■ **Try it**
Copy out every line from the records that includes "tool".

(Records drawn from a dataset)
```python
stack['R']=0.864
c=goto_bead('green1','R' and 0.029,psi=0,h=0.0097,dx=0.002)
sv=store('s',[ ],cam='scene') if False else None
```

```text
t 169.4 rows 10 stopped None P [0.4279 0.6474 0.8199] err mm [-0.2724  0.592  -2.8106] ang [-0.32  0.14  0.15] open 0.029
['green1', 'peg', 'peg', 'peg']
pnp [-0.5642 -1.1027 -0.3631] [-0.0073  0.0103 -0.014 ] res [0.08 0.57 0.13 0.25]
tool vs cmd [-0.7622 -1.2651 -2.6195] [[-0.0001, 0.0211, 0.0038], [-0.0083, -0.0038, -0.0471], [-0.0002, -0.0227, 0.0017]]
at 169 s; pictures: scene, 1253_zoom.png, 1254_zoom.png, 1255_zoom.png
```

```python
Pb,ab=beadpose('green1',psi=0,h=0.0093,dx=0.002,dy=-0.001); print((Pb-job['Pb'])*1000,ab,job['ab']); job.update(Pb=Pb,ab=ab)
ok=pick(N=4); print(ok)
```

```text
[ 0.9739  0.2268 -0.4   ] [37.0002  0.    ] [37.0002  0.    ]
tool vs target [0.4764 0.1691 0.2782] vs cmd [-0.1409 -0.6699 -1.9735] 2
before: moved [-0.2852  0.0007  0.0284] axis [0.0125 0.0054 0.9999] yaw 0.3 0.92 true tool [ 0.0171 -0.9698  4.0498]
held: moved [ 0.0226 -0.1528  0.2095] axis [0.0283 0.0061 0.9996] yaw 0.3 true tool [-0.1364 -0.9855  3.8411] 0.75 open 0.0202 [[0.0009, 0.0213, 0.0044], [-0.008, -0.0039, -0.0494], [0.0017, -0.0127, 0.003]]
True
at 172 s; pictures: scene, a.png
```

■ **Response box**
tool vs cmd [-0.7622 -1.2651 -2.6195] [[-0.0001, 0.0211, 0.0038], [-0.0083, -0.0038, -0.0471], [-0.0002, -0.0227, 0.0017]]
tool vs target [0.4764 0.1691 0.2782] vs cmd [-0.1409 -0.6699 -1.9735] 2
before: moved [-0.2852  0.0007  0.0284] axis [0.0125 0.0054 0.9999] yaw 0.3 0.92 true tool [ 0.0171 -0.9698  4.0498]
held: moved [ 0.0226 -0.1528  0.2095] axis [0.0283 0.0061 0.9996] yaw 0.3 true tool [-0.1364 -0.9855  3.8411] 0.75 open 0.0202 [[0.0009, 0.0213, 0.0044], [-0.008, -0.0039, -0.0494], [0.0017, -0.0127, 0.003]]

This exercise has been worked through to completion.